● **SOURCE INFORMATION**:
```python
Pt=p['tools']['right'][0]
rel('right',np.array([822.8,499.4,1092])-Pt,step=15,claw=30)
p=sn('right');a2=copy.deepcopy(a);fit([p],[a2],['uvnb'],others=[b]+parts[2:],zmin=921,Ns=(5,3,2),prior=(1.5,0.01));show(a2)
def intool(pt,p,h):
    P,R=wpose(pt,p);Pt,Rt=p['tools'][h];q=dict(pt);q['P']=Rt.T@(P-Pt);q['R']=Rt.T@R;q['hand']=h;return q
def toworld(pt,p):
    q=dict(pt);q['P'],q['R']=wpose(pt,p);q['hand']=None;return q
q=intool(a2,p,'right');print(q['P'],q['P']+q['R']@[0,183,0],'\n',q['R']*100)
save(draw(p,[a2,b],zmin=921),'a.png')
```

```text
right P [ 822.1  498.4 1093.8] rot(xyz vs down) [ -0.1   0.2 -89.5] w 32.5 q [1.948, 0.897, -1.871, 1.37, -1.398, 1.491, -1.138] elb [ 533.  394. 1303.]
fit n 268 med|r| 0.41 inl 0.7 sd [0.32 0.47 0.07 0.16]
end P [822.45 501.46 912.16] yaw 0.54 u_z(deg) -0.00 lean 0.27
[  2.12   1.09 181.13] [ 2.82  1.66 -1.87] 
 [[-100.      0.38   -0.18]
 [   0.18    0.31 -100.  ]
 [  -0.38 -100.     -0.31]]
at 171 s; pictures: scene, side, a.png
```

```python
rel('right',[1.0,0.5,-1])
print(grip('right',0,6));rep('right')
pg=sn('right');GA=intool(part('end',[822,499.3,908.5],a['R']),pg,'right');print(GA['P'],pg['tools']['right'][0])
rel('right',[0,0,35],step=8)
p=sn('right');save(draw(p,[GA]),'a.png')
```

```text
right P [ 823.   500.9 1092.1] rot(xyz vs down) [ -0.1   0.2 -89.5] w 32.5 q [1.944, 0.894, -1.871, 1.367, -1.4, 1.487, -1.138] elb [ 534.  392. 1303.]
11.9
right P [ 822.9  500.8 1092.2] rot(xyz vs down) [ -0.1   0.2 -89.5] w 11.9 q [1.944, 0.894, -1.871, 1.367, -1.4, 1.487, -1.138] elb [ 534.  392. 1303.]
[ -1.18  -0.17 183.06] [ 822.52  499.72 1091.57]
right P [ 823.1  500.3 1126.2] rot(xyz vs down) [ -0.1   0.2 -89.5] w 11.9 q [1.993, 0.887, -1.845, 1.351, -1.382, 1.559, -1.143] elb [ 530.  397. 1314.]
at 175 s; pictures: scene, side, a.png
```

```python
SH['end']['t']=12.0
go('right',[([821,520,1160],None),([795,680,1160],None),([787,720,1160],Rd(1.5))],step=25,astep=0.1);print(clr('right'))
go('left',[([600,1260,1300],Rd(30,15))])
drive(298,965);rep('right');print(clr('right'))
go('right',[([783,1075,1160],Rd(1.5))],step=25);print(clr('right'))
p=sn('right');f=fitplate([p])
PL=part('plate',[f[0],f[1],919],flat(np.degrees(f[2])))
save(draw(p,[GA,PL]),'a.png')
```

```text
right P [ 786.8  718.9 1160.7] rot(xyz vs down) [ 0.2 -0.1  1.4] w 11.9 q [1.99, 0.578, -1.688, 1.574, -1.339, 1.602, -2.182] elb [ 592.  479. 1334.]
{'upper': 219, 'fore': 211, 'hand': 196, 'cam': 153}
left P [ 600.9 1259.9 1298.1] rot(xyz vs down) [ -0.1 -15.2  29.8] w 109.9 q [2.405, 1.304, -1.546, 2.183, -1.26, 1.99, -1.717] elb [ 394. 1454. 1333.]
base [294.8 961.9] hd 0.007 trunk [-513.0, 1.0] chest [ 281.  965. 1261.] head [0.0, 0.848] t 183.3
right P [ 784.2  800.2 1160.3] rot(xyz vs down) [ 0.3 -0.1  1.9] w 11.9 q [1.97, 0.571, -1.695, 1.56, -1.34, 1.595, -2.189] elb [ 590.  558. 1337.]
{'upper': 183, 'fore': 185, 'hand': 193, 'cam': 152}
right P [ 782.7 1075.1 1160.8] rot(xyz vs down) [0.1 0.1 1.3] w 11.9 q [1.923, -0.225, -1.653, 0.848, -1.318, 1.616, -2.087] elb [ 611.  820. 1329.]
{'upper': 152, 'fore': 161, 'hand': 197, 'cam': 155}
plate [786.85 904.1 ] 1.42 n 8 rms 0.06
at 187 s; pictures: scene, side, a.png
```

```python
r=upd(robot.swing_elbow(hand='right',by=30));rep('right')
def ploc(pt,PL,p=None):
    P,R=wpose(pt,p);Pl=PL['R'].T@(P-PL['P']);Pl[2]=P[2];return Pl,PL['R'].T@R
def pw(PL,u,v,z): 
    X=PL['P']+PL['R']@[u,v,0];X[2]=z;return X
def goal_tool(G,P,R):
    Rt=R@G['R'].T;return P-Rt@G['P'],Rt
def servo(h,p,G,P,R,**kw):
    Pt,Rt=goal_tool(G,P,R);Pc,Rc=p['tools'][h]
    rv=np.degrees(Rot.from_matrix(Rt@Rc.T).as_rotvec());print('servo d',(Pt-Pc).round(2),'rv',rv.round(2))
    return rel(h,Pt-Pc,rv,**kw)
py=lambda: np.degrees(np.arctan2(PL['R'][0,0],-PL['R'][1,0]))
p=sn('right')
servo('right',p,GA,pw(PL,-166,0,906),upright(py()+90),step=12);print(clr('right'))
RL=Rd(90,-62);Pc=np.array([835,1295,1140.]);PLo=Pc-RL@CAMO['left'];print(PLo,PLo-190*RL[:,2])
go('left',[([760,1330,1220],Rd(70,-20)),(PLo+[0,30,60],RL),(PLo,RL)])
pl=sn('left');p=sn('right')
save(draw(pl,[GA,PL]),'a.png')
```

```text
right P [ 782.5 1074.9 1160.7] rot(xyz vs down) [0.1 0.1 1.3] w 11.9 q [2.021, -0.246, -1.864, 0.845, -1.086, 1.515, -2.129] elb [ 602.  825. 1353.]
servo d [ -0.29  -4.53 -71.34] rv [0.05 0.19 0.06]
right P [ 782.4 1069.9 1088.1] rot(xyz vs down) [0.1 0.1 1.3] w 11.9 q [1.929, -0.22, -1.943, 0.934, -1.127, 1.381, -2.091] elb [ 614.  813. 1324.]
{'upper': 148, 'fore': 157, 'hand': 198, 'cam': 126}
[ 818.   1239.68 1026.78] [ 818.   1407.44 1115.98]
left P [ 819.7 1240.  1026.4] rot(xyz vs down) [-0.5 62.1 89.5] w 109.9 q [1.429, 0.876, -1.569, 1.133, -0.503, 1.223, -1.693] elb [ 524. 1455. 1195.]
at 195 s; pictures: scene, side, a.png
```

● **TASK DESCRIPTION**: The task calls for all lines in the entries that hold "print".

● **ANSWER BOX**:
q=intool(a2,p,'right');print(q['P'],q['P']+q['R']@[0,183,0],'\n',q['R']*100)
print(grip('right',0,6));rep('right')
pg=sn('right');GA=intool(part('end',[822,499.3,908.5],a['R']),pg,'right');print(GA['P'],pg['tools']['right'][0])
go('right',[([821,520,1160],None),([795,680,1160],None),([787,720,1160],Rd(1.5))],step=25,astep=0.1);print(clr('right'))
drive(298,965);rep('right');print(clr('right'))
go('right',[([783,1075,1160],Rd(1.5))],step=25);print(clr('right'))
    rv=np.degrees(Rot.from_matrix(Rt@Rc.T).as_rotvec());print('servo d',(Pt-Pc).round(2),'rv',rv.round(2))
servo('right',p,GA,pw(PL,-166,0,906),upright(py()+90),step=12);print(clr('right'))
RL=Rd(90,-62);Pc=np.array([835,1295,1140.]);PLo=Pc-RL@CAMO['left'];print(PLo,PLo-190*RL[:,2])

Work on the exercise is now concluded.